Another item on the “someday” list: learn to ride a motorcycle. Scott has ridden most of his life and lives to ride. I tried riding on his bike with him, but, as Austin Powers would say, “that’s not my bag, baby.” Control issues: Check.
For our anniversary last year, my gift to Scott was a promise to take the Learn to Ride* class to find out if I like riding my own bike any better. Fast forward to April. I took and passed the class and got the coveted “M” endorsement on my driver’s license. And a crappy new driver’s license photo to go with it.

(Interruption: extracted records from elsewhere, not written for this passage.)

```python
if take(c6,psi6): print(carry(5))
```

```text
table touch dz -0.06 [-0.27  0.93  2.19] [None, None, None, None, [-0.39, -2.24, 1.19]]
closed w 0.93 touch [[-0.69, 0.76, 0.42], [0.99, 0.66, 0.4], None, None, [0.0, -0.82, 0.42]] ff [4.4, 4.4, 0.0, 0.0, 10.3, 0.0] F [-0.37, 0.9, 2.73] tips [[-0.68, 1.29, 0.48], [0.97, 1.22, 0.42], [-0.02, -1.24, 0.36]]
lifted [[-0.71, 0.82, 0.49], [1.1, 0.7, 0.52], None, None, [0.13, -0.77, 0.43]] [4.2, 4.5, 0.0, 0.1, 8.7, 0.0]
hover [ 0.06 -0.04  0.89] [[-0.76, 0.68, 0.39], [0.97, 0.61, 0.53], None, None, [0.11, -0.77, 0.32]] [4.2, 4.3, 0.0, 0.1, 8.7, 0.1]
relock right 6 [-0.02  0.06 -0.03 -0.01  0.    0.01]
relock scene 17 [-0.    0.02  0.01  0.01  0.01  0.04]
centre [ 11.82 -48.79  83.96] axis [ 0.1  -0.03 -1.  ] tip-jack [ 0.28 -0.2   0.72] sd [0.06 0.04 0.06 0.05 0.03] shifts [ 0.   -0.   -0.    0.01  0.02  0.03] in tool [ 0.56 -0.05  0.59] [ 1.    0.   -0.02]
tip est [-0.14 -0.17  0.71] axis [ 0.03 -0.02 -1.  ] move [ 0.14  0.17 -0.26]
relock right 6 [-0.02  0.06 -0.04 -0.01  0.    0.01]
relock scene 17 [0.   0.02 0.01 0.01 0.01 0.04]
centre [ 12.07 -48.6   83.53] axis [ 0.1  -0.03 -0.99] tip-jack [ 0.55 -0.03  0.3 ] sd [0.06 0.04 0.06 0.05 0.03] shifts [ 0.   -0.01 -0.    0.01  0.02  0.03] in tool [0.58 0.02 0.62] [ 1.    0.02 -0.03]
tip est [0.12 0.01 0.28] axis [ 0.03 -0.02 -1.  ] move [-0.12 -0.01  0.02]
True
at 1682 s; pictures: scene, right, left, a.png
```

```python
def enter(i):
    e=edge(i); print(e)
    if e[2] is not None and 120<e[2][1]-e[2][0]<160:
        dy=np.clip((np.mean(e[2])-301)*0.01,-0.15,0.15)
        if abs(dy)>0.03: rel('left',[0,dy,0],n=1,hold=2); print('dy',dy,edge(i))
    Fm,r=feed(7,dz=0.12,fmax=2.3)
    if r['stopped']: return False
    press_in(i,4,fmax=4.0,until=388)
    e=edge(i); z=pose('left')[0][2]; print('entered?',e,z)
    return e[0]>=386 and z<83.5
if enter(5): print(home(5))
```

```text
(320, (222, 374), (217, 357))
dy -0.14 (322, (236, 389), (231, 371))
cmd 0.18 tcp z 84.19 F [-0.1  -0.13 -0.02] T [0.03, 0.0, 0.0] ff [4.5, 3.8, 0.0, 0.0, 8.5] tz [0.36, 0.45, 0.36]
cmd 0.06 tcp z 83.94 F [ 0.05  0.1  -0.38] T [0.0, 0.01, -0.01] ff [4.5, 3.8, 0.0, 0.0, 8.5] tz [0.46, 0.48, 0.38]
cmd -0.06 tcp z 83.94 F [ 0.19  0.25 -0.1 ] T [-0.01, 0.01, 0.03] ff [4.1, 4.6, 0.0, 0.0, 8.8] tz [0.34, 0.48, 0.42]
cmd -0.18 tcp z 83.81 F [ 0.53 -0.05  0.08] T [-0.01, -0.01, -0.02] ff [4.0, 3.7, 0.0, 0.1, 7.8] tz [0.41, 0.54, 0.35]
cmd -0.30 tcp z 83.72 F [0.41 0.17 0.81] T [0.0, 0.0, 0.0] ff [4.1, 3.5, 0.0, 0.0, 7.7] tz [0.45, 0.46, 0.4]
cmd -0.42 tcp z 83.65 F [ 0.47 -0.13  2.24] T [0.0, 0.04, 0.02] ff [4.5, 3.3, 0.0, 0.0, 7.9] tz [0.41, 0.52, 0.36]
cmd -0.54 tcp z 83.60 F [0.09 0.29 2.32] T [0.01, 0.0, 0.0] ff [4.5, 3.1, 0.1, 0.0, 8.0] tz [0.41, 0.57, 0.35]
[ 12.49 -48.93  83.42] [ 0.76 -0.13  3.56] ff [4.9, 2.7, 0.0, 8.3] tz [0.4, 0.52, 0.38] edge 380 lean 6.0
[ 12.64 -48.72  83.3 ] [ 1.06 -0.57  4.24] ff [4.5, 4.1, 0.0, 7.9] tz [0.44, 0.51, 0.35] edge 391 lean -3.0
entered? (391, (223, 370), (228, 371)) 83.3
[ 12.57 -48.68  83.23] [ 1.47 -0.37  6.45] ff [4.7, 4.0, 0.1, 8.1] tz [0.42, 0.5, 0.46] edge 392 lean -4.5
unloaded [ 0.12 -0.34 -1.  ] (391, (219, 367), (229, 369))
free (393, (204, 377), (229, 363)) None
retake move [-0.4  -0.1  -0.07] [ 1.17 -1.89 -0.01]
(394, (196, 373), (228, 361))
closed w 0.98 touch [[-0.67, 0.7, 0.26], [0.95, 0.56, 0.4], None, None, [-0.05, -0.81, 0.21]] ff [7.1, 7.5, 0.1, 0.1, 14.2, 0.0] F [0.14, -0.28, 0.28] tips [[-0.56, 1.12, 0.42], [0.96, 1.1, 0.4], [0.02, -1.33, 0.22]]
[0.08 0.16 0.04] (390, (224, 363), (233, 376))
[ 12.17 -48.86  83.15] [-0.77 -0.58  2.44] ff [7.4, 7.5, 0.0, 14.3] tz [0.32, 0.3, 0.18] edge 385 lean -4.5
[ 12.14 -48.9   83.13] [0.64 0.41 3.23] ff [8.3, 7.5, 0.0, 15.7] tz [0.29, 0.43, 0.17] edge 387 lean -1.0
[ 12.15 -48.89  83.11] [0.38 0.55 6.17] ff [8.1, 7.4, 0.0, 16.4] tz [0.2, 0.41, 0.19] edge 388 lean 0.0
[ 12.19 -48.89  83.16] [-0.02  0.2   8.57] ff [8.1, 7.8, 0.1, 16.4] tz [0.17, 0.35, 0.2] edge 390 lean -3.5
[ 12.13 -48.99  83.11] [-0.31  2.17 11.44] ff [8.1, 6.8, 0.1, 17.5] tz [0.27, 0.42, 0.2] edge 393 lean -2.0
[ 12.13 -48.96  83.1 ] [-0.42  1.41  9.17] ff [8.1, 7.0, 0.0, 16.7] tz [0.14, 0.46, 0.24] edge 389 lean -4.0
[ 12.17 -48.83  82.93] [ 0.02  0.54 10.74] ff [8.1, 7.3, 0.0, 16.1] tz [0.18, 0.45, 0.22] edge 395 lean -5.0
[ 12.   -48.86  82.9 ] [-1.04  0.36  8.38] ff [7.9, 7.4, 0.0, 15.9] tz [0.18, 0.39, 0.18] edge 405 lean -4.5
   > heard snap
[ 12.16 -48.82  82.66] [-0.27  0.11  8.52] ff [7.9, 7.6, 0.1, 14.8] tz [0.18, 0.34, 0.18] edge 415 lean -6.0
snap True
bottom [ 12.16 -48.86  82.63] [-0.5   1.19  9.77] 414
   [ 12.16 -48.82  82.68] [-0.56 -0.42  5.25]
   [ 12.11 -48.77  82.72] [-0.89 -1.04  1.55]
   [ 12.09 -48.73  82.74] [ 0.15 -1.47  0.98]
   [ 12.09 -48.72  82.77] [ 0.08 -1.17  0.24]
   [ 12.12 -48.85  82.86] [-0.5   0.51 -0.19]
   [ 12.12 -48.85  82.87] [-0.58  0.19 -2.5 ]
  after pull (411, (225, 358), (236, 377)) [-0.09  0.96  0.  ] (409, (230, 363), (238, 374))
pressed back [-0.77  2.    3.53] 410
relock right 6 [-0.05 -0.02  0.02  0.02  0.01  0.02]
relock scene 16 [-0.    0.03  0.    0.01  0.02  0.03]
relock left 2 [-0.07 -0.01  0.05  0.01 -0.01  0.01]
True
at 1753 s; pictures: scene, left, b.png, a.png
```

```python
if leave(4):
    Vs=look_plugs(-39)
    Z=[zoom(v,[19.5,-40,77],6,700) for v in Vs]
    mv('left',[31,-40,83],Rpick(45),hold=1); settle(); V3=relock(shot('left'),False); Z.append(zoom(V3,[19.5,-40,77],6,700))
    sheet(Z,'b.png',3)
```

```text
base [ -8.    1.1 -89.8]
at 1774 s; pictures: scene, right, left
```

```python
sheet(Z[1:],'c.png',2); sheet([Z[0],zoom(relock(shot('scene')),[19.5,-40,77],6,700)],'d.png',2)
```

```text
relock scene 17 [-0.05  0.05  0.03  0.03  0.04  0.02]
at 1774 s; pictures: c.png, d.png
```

Long story short, I practiced riding Scott’s street-legal dirt bike for a while and then I bought my own bike. Not a little girly bike, either. A big, bad Harley Davidson Heritage Softail. It’s awesome. It’s still a little scary, but I’m definitely walking with a little more swagger these days. And learning a lot about motorcycle etiquette and rules of the road. Here are some of the things I’ve learned:
- Burning rubber doesn’t always mean leaving a trail of rubber on the road. Sometimes it means you’re squeezing the bike with your knees like you’re riding a barrel horse and the rubber sole of your boot is melting onto the tail pipe.
- That low, upside-down peace sign bikers give each other when passing? It means rubber-side down, or two wheels on the road, and is basically a signal to ride safely and one of camaraderie. A head nod is acceptable as well, particularly when you need to keep both hands on the handlebars. There are some very funny blogs out there about “the wave,” including one that teaches you how to not wave like a dork.
- A pat on the top of the helmet from a passing rider does not mean there’s something wrong with your helmet, so there’s no need to keep feeling around your helmet. Not that I did that. That would be silly. It means “heads up” because there’s something to watch out for up ahead. Sometimes it means there’s a speed trap ahead, but since I rarely hit the speed limit that’s not a big concern for me.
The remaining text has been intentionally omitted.